Bonus: Make your problem use FOUR different topics.
How did this worksheet feel?
What I'll revisit before next class:
1.1 — Triangle 2x, 3x, 4x
2x + 3x + 4x = 180 (∠ sum of △). 9x = 180, x = 20°.
Angles: 2(20) = 40°, 3(20) = 60°, 4(20) = 80°.
1.2 — Regular polygon with 144° interior angle
Each angle = (n − 2) × 180 / n = 144.
Solve: (n − 2) × 180 = 144n → 180n − 360 = 144n → 36n = 360 → n = 10.
It is a regular decagon.
1.3 — Co-interior with algebra
Co-interior angles add to 180°: (3x + 20) + (x + 60) = 180.
4x + 80 = 180. 4x = 100. x = 25.
Check: 3(25) + 20 = 95°, 25 + 60 = 85°. 95 + 85 = 180 ✓.
1.4 — Similar triangles
SF = DE ÷ AB = 15 ÷ 5 = 3.
EF = BC × 3 = 7 × 3 = 21.
DF = AC × 3 = 8 × 3 = 24.
1.5 — Parallelogram
In a parallelogram, opposite angles are equal and adjacent angles are co-interior on parallel sides (so they add to 180°).
Given ∠A = 75°. So ∠C (opposite) = 75°.
∠B = 180 − 75 = 105° (co-int ∠s, AD ∥ BC). ∠D (opposite ∠B) = 105°.

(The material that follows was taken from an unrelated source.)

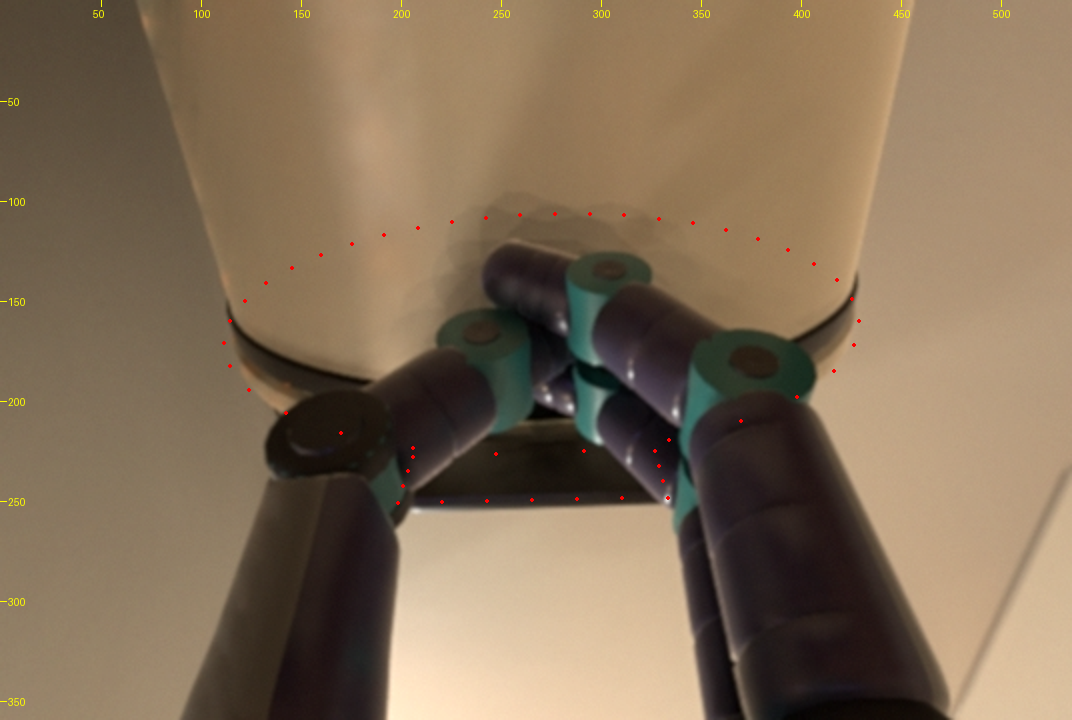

Check: 75 + 105 + 75 + 105 = 360 ✓.
1.6 — Bisecting 144° twice
First bisection: 144 → 72° + 72°.
Bisect ONE 72° half: 72 → 36° + 36°.
Pieces: 36°, 36°, 72°. Check: 36 + 36 + 72 = 144 ✓.
2 — Find the mistake
(a) The mistake is on Line 3 (and Lines 4–5 propagate it).

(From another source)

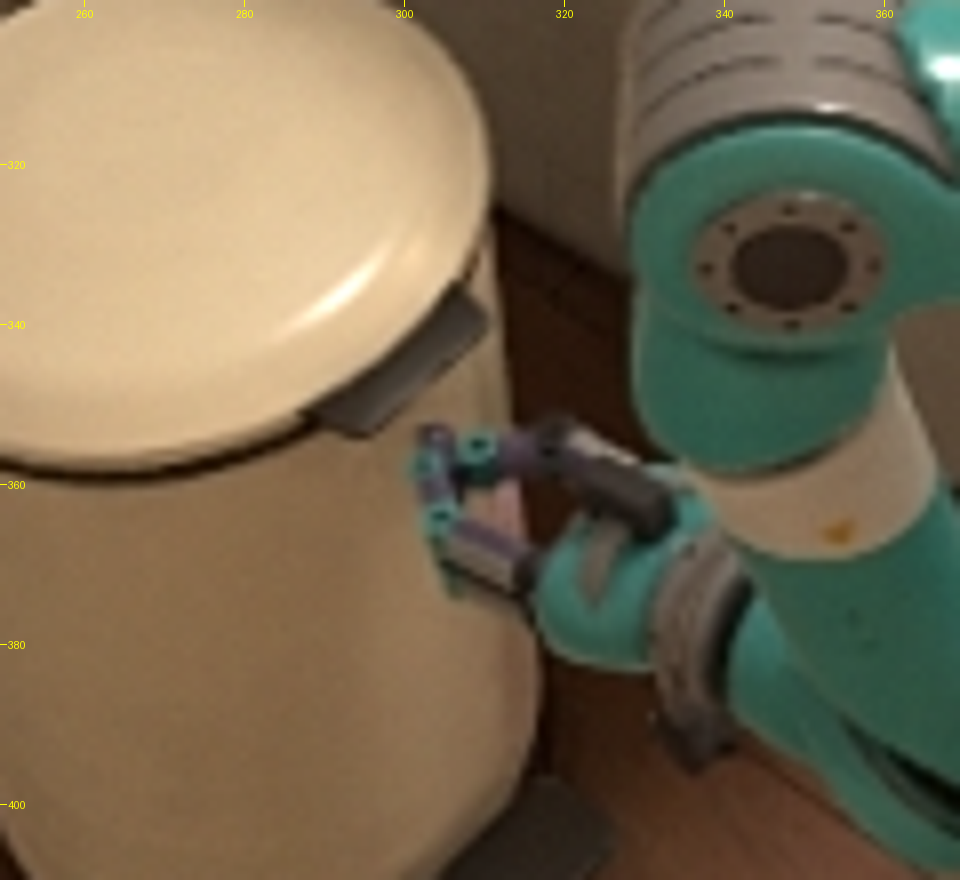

(b) The angle sum of a TRIANGLE is 180°, not 360°. The student used the wrong total. (360° is the angle sum of a quadrilateral.) That gave an impossible answer (225° for an interior angle), which a sanity-check would have flagged.
(c) Corrected working:
Line 1: ∠A + ∠B = 180° (co-int ∠s, AD ∥ BC). (unchanged)
Line 2: ∠B = 180 − 80 = 100°. (unchanged)
Line 3 (fixed): In △ABC: ∠BAC + ∠ABC + ∠ACB = 180° (∠ sum of △).
Line 4 (fixed): 35 + 100 + ∠ACB = 180.
Line 5 (fixed): ∠ACB = 180 − 35 − 100 = 45°.
The fix: triangles sum to 180°, quadrilaterals to 360°. Sanity-check answers — interior angles must be between 0° and 180°.
3 — Open-ended challenge (sample solution)
Sample problem: An isosceles triangle △ABC has AB = AC, with apex ∠BAC = 40°. A line through B is parallel to AC, meeting an extension of CA at point D. Find ∠ABD.
Worked solution:
Step 1: Base angles of isosceles △ABC are equal. ∠ABC = ∠ACB = (180 − 40) ÷ 2 = 70° (∠ sum of △, isosceles base angles).
Step 2: Since BD ∥ AC and AB is a transversal: ∠ABD = ∠BAC = 40° (alt ∠s, BD ∥ AC).
Wait — actually we want the angle at the vertex from D-side. Let me redo: ∠DBC and ∠ACB are co-interior on parallel lines BD and AC (transversal BC). So ∠DBC + ∠ACB = 180° → ∠DBC = 180 − 70 = 110°. Then ∠ABD = ∠DBC − ∠ABC = 110 − 70 = 40° — which matches the alternate-angle result (alt ∠s, BD ∥ AC, transversal AB).
Three topics used: (1) ∠ sum of △ (and isosceles property), (2) alternate angles on parallel lines, (3) angle subtraction/co-interior.
Bonus (4 topics): Add: "What scale factor enlarges △ABD by 3?" — adds similarity.
Marking: 1 for clear figure; 1 for given values; 1 for fully worked solution citing 3+ topics; 1 for naming the topics used. Bonus: 1 extra if a fourth topic is woven in.